Reversible sorption modeling for multi-zone contaminant dispersal analysis

Mathematical models are presented that account for the mass transport processes associated with isothermal reversible sorption in building materials. These models account for a) the equilibrium limits of reversible sorption processes, b) boundary layer diffusion transport at the adsorbent surface, and/or c) diffusion transport within the adsorbent proper. Three distinct families of models are formulated with individual members of each family distinguished by the sorption equilibrium relation used in their formulation. The first family is based on a discrete or "lumped parameter" idealization of the zone- air/adsorbent system that enforces only the sorption equilibrium constraint. The second family is based on a more complete discrete idealization that adds to the equilibrium constraint a model of boundary layer diffusion. Finally, the third family adds a discretized continuum idealization of diffusion transport within the adsorbent using the Finite Element Method.
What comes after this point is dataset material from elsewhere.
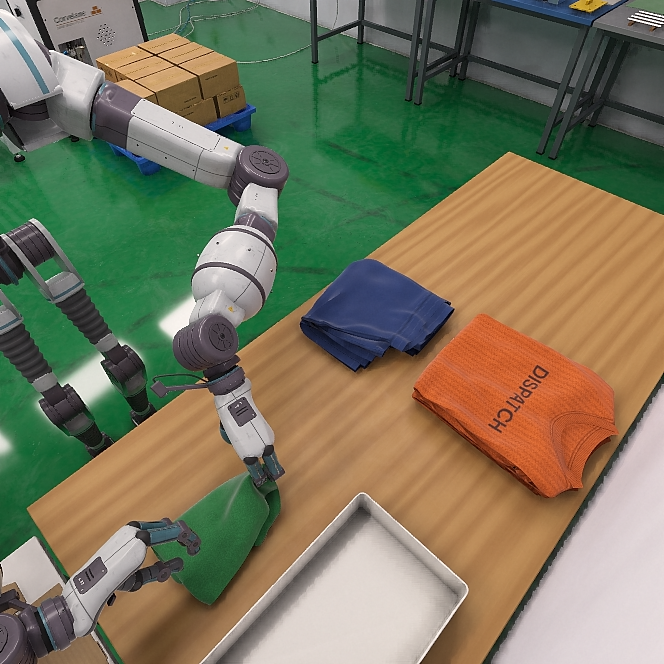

It is argued that the first model family may be expected to provide reliable predictions of contaminant dispersal in buildings when flow transport processes and source dynamics are slow compared to boundary layer and/or intra-adsorbent transport processes; the second model family is useful for those situations where this is not the case and boundary layer diffusion transport is ratelimiting; the third family provides a means to model those cases where intra-adsorbent transport is rate-limiting. The models are shown to be simple assemblages of dispersal element equations that may be used for general multizone analysis. A comparison the model families is made and measurable criteria are presented to aide in the selection of the model to use. Finally, the results of simple applications of these models are presented that provide some validation of the theory presented.